Gyrodactylus molweni sp. n. is differentiated from other Gyrodactylus species infecting mullets by its large ventral bar processes (Fig. 1A and C) and the morphology of the marginal hook sickle (Fig. 3A–H). No molecular sequence data exist for any of the Gyrodactylus species populations previously reported from grey mullets (Table 1). Consequently, a BlastN search (Zhang et al., 2000) using the 931 bp sequence covering ITS1, 5.8S and ITS2 clearly discriminated G. molweni sp. n. from all other Gyrodactylus species for which complimentary sequence data exist in GenBank with closest affinity to G. nipponensis (96.56%, 899/931 bp query cover 100%). The description of G. molweni sp. n. as a new species is therefore well supported by both the molecular and morphological analyses presented herein.

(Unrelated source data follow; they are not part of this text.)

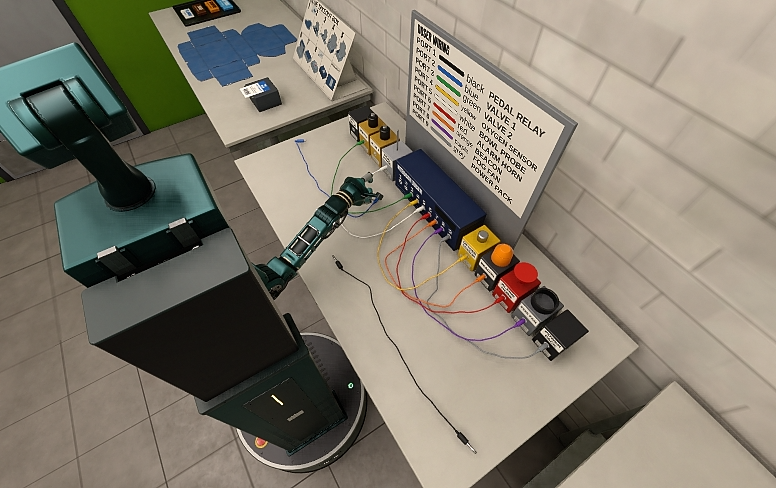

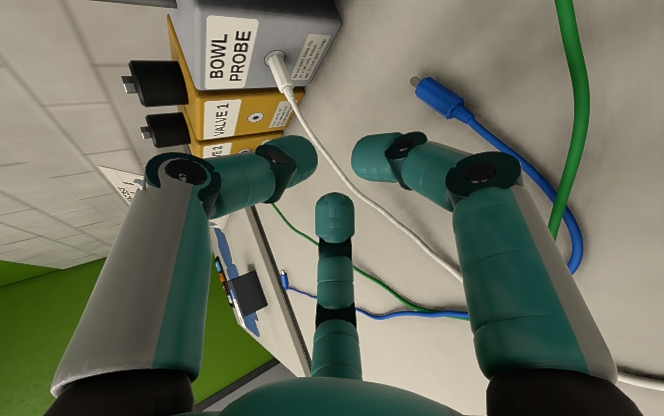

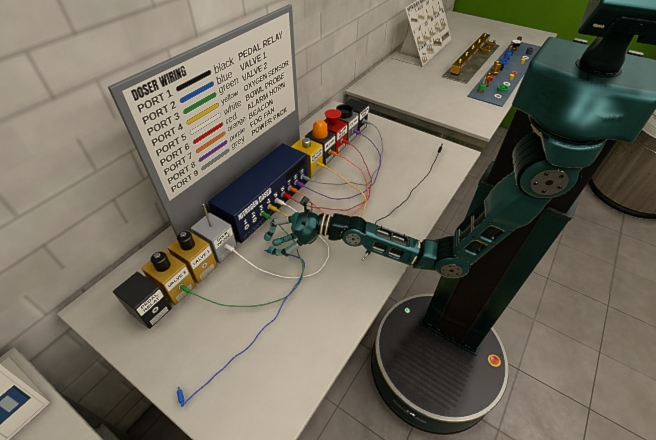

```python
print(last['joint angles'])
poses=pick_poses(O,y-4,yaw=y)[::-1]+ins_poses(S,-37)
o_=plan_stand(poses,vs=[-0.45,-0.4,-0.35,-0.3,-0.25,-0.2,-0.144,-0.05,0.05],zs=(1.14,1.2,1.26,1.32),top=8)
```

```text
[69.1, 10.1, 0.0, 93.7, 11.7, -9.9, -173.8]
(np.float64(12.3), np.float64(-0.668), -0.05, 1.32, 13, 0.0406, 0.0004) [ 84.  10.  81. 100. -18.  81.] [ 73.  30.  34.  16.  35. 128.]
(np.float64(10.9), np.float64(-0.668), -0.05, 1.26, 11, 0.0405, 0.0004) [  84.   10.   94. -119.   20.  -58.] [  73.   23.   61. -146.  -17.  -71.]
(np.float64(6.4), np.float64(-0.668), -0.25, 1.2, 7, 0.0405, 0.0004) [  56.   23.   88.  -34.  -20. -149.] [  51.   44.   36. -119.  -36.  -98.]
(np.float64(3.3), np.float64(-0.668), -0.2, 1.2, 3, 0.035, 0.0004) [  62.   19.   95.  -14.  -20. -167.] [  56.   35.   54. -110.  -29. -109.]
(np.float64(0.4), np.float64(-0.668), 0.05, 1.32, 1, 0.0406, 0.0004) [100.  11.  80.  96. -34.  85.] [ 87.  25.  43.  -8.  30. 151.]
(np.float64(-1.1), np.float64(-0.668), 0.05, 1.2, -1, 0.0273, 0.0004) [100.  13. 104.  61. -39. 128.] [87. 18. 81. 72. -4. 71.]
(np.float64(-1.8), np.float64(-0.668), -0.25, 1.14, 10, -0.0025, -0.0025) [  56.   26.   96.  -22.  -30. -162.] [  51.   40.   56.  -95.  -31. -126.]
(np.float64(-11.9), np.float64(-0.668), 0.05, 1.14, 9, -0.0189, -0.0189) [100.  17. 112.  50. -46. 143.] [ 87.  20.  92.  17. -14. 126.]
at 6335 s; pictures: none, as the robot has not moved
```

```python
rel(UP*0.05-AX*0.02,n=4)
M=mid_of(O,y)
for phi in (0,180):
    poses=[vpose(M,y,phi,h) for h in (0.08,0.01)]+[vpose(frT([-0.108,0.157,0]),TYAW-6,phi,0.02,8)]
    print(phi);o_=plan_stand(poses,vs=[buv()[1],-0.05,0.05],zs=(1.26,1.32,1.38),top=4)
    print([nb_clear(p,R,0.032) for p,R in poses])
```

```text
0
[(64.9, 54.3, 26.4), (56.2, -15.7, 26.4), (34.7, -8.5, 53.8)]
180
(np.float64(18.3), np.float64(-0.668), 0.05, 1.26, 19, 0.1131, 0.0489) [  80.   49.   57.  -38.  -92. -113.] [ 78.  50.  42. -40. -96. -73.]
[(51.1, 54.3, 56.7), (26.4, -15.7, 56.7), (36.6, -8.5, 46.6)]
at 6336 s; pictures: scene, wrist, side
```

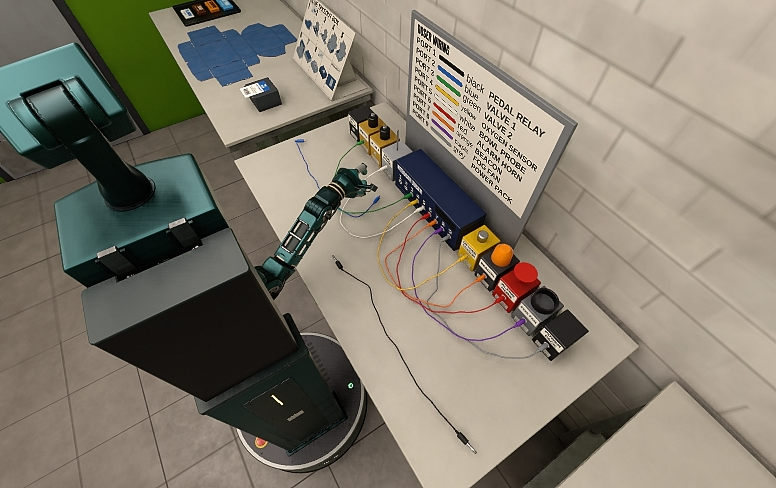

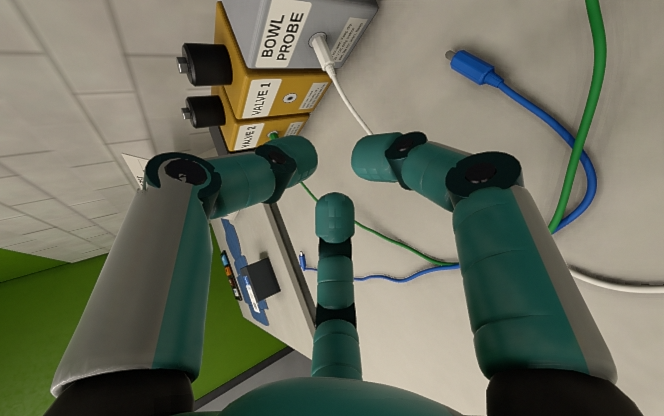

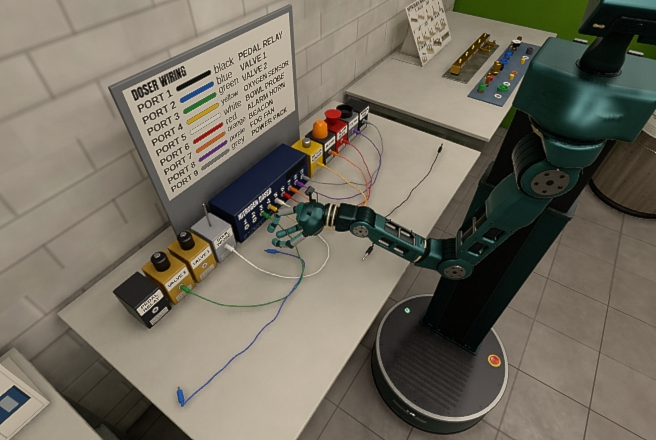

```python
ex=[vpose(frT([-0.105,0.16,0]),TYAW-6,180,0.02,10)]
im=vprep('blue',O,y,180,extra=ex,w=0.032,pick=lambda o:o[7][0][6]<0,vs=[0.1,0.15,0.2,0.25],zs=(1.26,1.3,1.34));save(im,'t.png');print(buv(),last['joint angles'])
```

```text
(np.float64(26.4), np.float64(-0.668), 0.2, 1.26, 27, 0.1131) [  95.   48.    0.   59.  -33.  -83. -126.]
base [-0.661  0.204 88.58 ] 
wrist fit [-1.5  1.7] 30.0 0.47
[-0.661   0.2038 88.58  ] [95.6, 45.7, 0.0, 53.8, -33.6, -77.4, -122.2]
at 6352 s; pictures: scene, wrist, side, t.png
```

Declaration of competing interest

I attest that the above mentioned manuscript has not been published elsewhere, accepted for publication elsewhere or under editorial review for publication elsewhere. This manuscript has been read and approved for submission by all authors.

This research did not receive any specific grant from funding agencies in the public, commercial, or not-for-profit sectors.